July 23, 2009

Recapitalisation and refinancing woes peaking; signs of operating stability. We believe that capital raising for the SREIT sector has now peaked. Refinancing risk is abating on improving credit markets and as the bulk of debt maturing this year has committed funding. We expect steady 2Q results later month, with signs emerging that the sharpest declines may now be past. The sector is now yielding 8.4% for FY09E, implying an above average 570bps spread over the risk-free rate. Buy AREIT and Suntec REIT.
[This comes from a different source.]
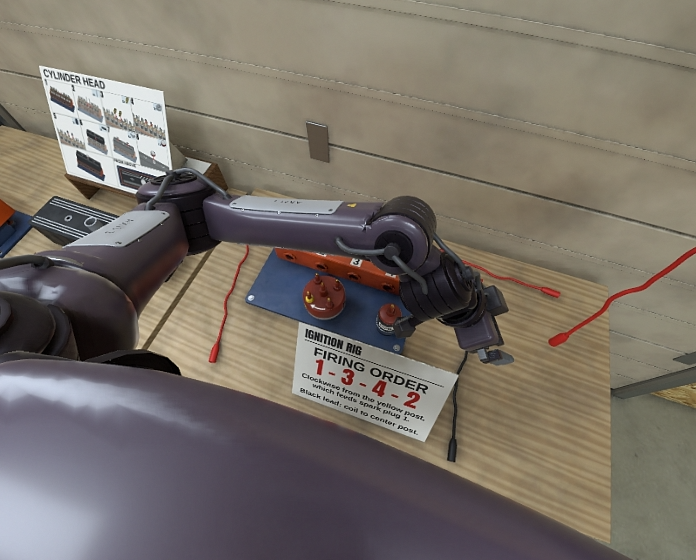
Balance sheets strengthened; initial signs of credit market recovery. The REITs have raised S$3bn YTD, which will lower avg sector gearing to 28%. Cash calls are likely to slow. Smaller REITs with above-average gearing (MIREIT, Saizen) or those positioning for acquisitions (CRCT, ART) remain candidates to raise capital. We estimate that ~S$0.8bn of debt maturing in 2H09 requires refinancing, and this increases to S$2.3bn in 2010. The availability of credit from banks has improved, as seen by recent refinancing deals. Lending spreads (while still elevated) have stabilized or even tightened. Issuance of notes under MTN programmes has picked up again, but still in relatively small tranches (S$20-70m).

2Q results likely to be steady with signs of improvement at the margin. We expect generally steady 2Q operating results later this month with flat to positive lease reversions. Some revaluation deficits are likely to be reflected. Our channel checks suggest some modest improvement over the past 2 months. The pace of deterioration in office rents has moderated (JLL estimates 11% fall in 2Q Grade A rents to S$9.50psf vs. a 28% decline in 1Q) with a pick-up in leasing deals and tenant enquiries. Retail sales and visitor traffic for CMT's malls have picked up in April/May as consumer confidence improved. Industrial landlords have also seen enquires recovering slightly and the rental deterioration slowing. We expect the sharpest declines for office rents, and retail/industrial to be more resilient.

Acquisition and asset enhancement growth relatively muted. We do not expect acquisitions to return until next year, and most asset enhancements are likely to remain deferred. Comments from REIT managers suggest there are few distressed assets available in Singapore. Asset yields are likely to edge up as competition for assets diminishes and funding costs still remain elevated (3-year SOR is 2.1% and spreads are 250-300bp).

Top picks AREIT, Suntec; risks. S-REIT yields have compressed sharply after the re-rating and dilutive cash calls, but still offer an above average spread. We expect shareholder returns to be underpinned by relatively stable dividends and a normalizing yield spreads. The SREIT sector is currently yielding 8.4% CY09E and 8% CY10E, and trading at avg 0.6x P/B. Despite the recent spike in long bond yields, implied FY09E spread of 570bps is still significant and above historical avg. We continue to like AREIT for its defensive, well diversified portfolio and development capability which we view as a key competitive advantage as well as Suntec for its undemanding valuations. We value the REITs using a DDM methodology. Risks: refinancing and recapitalization, prolonged economic slowdown affecting leasing demand, competition from new supply.